Unlike the three surviving skins of Mauritius blue pigeons, one of two illustrations (the other is in black-and-white) of a live individual kept in the Netherlands around 1790 shows a red forehead. Both sexes of the Seychelles blue pigeon also have red foreheads, and the English palaeontologist Julian Hume has suggested that the image depicts a male, which was described as "infinitely more handsome" than the female by Cossigny in the mid-18th century. Hume therefore interprets the three surviving skins as belonging to female specimens.
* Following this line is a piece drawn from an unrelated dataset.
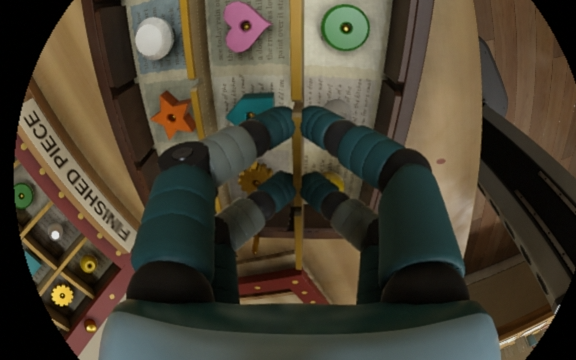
A Mauritian woman recalling observations of Mauritius blue pigeons around 1815 mentioned green as one of its colours. Juvenile Seychelles and Comoro blue pigeons have green feathers, so this may also have been the case for juvenile Mauritian pigeons.[18]
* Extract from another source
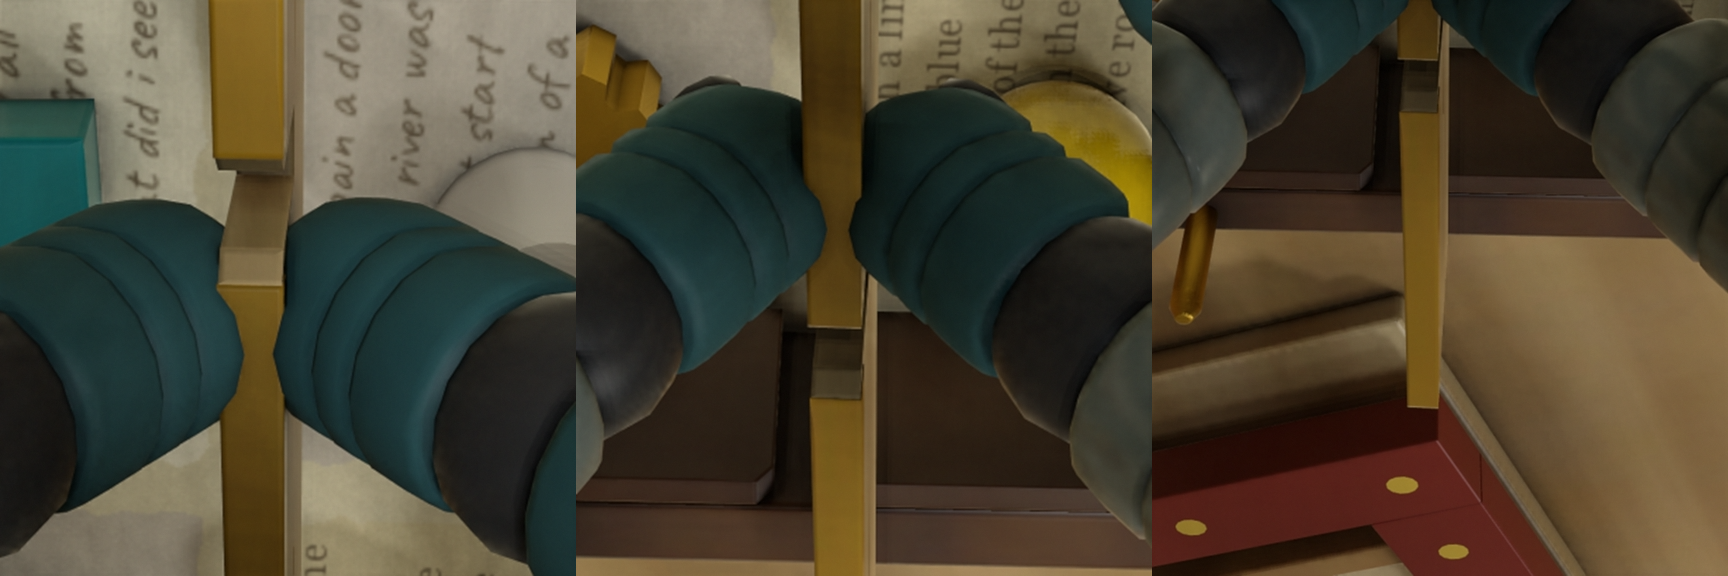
Some depictions and descriptions have shown the legs of Mauritius blue pigeons as red, like those of the Madagascar blue pigeon. The legs of the Paris specimen were painted red when the original colour faded, presumably on the basis of such accounts. The legs of the two other surviving specimens have not been painted and have faded to a yellowish brown. This feature is not mentioned in contemporary accounts, and such depictions are thought to be erroneous. Some modern restorations of the bird have also depicted it with facial crenulations, like those of the Seychelles blue pigeon.[19] This feature was unknown from contemporary accounts, until the 1660s report of Johannes Pretorius about his stay on Mauritius was published in 2015, where he mentioned the bird's "warty face".[20]

Behaviour and ecology

1907 illustration of the Paris specimen by John Gerrard Keulemans; the red legs are an inaccuracy

Few descriptions of the behaviour of Mauritius blue pigeons are known; unpublished notes by Desjardins are now lost. An individual was brought to the Netherlands around 1790, where it survived in the menagerie of William V, Prince of Orange for three months before dying of oedema. The only two known life drawings of the species (by G. Haasbroek) depict this individual. The illustrations show a displaying male raising its hackles into a ruff. This is a characteristic behaviour of other blue pigeons, too, and they can also vibrate their hackles.[18][21] The following description of the display behaviour and calls of this individual was written on the back on the coloured drawing by Arnout Vosmaer, director of the menagerie:

Life drawings of a male with raised and lowered hackles, c. 1790

These [pigeons are] dark-blue with lead coloured head-feathers, which they can turn upwards just as a collar, were sent to me from the Cape, but originated from an Isle Mauritius. Presented to the court by the Baron I. N. E. van Lynden 1790, and were called Pavillons Hollandais. One only I have received alive but died later after a few months from dropsy. In the evening 11 till 12 o'clock and many times during the night it made nice sounds 10 to 12 times quickly after another like Baf Baf [pronounced Barf Barf], and during the day a kind of cooing sound.[18]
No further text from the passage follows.